Monday, April 6, 2009

E.T. Lunchbox











This is a picture of the lunchbox I used to carry to school in the sixth grade, when I went to St. __'s School. My parents got it for me the summer before school started, just after I had seen the movie for the first time at the drive-in. This was 1982 and I was 11 years old. My sister, who was a grade behind me in school, got the Pac-Man lunchbox at the same time, which I pretended to envy, but I knew mine was better.

I loved E.T. and was so thrilled to have this lunchbox. Little did I know that since I was in sixth grade, it was now officially uncool to have a lunchbox at school. I was only one of three nerds who still carried one. All the cool kids were now brown bagging it. I had crossed the invisible line from childhood to preteen. In fact I did not even realize this until my mom came home from conferences midway through the year, with the news that another parent had told her "Lunchboxes are uncool now." That is how uncool I was, that I had to be told by my mother that lunchboxes were uncool. (Of course I was also one of only two sixth graders who was not yet wearing a training bra, a fact realized by the entire female half of the class during scoliosis check in the principal's office, and I also was forced to wear, for the better part of that year, glasses that were literally held together by black electrical tape, but we'll leave that for another time).

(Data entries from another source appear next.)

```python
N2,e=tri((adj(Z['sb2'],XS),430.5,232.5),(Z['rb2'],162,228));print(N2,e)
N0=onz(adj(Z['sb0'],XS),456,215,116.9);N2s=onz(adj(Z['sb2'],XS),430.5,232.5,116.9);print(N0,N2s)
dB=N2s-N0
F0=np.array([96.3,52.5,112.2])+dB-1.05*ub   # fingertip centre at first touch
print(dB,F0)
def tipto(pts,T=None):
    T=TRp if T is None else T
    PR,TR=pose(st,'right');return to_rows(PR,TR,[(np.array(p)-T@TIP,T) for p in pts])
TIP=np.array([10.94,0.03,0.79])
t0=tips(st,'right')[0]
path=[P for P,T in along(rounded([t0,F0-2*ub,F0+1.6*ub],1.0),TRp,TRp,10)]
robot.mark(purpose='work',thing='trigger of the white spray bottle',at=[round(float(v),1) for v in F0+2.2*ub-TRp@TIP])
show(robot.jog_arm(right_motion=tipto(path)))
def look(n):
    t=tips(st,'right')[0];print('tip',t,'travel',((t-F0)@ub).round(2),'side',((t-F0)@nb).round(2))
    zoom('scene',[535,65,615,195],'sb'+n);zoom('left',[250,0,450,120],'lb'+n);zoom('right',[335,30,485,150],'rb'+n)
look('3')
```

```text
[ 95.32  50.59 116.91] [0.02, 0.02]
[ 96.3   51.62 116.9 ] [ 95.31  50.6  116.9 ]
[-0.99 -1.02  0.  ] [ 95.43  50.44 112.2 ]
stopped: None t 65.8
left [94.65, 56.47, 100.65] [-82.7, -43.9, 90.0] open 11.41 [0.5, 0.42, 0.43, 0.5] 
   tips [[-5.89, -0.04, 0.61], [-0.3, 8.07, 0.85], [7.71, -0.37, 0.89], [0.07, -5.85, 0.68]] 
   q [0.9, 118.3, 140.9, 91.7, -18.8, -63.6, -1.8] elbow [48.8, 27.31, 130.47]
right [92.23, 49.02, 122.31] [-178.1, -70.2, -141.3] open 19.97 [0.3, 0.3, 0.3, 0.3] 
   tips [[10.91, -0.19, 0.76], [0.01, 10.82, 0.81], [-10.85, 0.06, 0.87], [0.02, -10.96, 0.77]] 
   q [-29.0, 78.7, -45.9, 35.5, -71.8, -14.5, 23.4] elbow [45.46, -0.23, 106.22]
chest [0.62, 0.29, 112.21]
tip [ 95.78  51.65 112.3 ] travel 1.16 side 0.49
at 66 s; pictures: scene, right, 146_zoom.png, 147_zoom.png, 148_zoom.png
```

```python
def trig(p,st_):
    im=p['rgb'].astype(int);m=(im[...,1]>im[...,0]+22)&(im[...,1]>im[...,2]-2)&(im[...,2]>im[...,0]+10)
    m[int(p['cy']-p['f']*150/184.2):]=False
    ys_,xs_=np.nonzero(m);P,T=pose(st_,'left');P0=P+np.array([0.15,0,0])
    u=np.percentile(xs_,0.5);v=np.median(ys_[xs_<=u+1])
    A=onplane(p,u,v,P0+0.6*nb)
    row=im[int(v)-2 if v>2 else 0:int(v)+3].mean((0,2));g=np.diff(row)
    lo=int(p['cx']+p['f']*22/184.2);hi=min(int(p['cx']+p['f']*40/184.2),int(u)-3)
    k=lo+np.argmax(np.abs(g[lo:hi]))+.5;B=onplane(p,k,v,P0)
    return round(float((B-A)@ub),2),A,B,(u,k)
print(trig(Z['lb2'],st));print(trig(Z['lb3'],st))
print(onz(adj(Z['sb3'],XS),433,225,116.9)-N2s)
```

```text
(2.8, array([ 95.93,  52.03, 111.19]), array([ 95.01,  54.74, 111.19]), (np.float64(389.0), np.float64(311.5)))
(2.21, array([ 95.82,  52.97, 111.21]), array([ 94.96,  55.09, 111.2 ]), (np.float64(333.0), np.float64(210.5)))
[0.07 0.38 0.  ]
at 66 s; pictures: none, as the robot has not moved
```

I was really embarrassed about the social gaffe I had committed, and the lunchbox took on a sort of taint after that. I no longer wanted to carry it. And yet, I felt a loyalty to E.T. and all the true passion I had felt for him, how I had cried when I thought he was dead on that riverbank. In my heart I knew that the lunchbox was cool, no matter what the other kids thought. And so, as I kept bringing it to school every day for the rest of that whole social nightmare of a year, the E.T. lunchbox came to symbolize my own brand of iconoclasm. Despite the fact that I now loathe Spielberg's sentimental Hollywood schmaltz, I still love the lunchbox and keep it safely in my brother's basement amongst all my treasures of childhood.